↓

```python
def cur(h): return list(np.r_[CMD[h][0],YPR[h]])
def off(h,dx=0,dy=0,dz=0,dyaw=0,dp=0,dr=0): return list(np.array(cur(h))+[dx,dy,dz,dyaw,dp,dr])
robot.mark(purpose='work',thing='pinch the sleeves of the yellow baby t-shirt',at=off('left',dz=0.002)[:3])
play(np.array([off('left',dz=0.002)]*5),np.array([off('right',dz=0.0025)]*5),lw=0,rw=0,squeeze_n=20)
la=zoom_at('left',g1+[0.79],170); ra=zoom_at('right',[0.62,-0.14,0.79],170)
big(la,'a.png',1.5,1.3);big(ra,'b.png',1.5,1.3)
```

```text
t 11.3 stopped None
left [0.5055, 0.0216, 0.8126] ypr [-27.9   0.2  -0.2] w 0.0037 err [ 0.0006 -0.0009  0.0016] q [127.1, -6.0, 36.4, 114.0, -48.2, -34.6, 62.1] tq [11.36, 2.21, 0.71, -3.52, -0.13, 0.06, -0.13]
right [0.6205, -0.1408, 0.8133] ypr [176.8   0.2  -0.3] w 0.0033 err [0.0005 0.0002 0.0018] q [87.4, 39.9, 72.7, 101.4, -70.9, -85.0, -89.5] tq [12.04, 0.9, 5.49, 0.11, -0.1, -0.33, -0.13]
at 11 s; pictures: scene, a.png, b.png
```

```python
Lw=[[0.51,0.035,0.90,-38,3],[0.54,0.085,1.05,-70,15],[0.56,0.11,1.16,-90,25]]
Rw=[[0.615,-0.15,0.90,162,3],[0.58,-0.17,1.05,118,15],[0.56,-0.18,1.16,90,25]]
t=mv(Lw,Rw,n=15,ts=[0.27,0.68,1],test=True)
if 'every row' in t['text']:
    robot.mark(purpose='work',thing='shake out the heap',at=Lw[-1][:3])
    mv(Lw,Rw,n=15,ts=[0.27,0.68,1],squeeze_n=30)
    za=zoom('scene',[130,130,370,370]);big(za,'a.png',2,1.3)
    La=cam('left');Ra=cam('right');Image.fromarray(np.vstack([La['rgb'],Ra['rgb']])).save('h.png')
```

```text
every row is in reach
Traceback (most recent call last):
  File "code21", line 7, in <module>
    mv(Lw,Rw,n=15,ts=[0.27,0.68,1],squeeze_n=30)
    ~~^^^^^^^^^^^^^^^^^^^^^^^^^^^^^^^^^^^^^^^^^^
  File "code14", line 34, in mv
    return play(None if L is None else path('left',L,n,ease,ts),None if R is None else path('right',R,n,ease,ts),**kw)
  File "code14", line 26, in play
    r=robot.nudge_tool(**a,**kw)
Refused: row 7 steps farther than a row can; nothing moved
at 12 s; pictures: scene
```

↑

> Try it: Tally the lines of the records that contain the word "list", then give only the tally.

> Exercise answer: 2